Introduction au psaume :

Ma volonté, mon Dieu, c'est de faire la tienne

Il n'est plus possible de dire cette prière sans se souvenir que le Lettre aux Hébreux y a lu les paroles mêmes qui, dans la bouche du Christ, donnent le sens de l'Incarnation.

" Ce n'est pas avec du sang de taureaux ou de boucs que les péchés peuvent être effacés. C'est pourquoi le Christ en entrant dans le monde, s'exprime ainsi : Tu n'as voulu ni sacrifice no offrande , mais tu m'as formé un corps. Alors j'ai dit : Me voici, je viens pour faire ta volonté.
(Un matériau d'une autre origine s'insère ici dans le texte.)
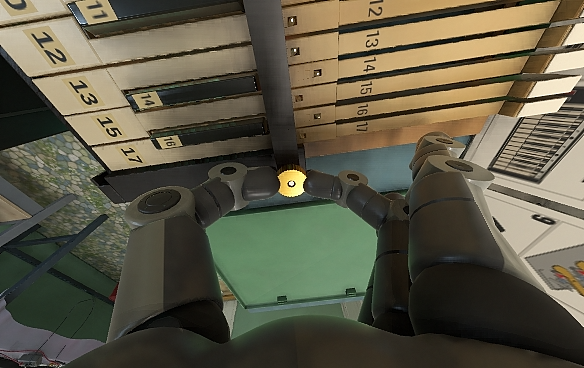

Et c'est en vertu de cette volonté que nous sommes sanctifiés par l'offrande que Jésus a faite une fois pour toutes de son corps." (Heb 10, 5 sq). 
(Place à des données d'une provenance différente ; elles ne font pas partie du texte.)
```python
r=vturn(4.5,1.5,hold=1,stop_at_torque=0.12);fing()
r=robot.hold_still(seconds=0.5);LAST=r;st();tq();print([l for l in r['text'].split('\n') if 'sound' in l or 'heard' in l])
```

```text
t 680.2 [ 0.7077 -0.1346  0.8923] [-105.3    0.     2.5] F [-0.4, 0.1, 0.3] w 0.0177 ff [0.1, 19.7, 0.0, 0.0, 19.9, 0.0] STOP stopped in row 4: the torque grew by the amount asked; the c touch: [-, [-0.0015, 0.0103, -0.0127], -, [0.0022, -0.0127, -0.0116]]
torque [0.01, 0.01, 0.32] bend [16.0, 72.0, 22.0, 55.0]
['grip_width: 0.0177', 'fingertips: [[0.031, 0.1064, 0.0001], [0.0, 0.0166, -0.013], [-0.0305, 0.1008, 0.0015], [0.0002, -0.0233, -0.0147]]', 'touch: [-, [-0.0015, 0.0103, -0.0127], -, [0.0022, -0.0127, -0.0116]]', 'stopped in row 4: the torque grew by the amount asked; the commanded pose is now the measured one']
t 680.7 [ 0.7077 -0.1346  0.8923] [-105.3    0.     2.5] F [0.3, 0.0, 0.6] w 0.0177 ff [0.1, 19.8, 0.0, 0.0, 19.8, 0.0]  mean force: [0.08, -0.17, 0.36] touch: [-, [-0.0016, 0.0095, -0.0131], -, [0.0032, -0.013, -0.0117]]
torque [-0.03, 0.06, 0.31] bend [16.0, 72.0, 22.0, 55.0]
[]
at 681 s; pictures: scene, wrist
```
Nous sommes donc invités à aller chercher au plus profond du coeur du Christ ce qui est le secret de sa vie, de son œuvre, de sa prière : cet abandon total à son Père, dont la volonté et le commandement sont pour lui l'unique loi : "Ma nourriture, c'est de faire la volonté de Celui qui m'a envoyé et d'accomplir son œuvre" (Jn 4,34).

On ne peut s'étonner dès lors du climat de sécurité, de joie, de paix qui règne dans ce psaume : ces sentiments doivent être les nôtres, car le Christ et nous sommes un seul Corps.

Tout est action de grâces dans le cœur qui sait que Dieu attend de lui, dans le Christ, simplement son amour :

 

 

 

D'un grand espoir

         j'espérais le Seigneur : *

il s'est penché vers moi

         pour entendre mon cri.

 

Il m'a tiré de l'horreur du gouffre,

         de la vase et de la boue ; *

il m'a fait reprendre pied sur le roc,

         il a raffermi mes pas.

 

Dans ma bouche il a mis un chant nouveau,

         une louange à notre Dieu. *

Beaucoup d'hommes verront, ils craindront,

         ils auront foi dans le Seigneur.

 

Heureux est l'homme

         qui met sa foi dans le Seigneur *

et ne va pas du côté des violents,

         dans le parti des traîtres.

 

Tu as fait pour nous tant de choses,

         toi, Seigneur mon Dieu ! *

Tant de projets et de merveilles :

         non, tu n'as point d'égal !

 

Je les dis, je les redis encore ; *

         mais leur nombre est trop grand !

 

Tu ne voulais ni offrande ni sacrifice,

         tu as ouvert mes oreilles ; *

tu ne demandais ni holocauste ni victime,

         alors j'ai dit : « Voici, je viens.

 

« Dans le livre, est écrit pour moi

         ce que tu veux que je fasse. *

Mon Dieu, voilà ce que j'aime :

         ta loi me tient aux entrailles. »

 

Tout est aussi générosité : on a besoin de faire partager sa découverte :

J'annonce la justice

         dans la grande assemblée ; *

vois, je ne retiens pas mes lèvres,

         Seigneur, tu le sais.

 

Je n'ai pas enfoui ta justice au fond de mon cœur, +

         je n'ai pas caché ta fidélité, ton salut ; *

j'ai dit ton amour et ta vérité

         à la grande assemblée.

 

Toi, Seigneur,

         ne retiens pas loin de moi ta tendresse ; *

que ton amour et ta vérité

         sans cesse me gardent !

 

Que pourrait-on craindre ? Seul peut craindre celui qui n'aime pas.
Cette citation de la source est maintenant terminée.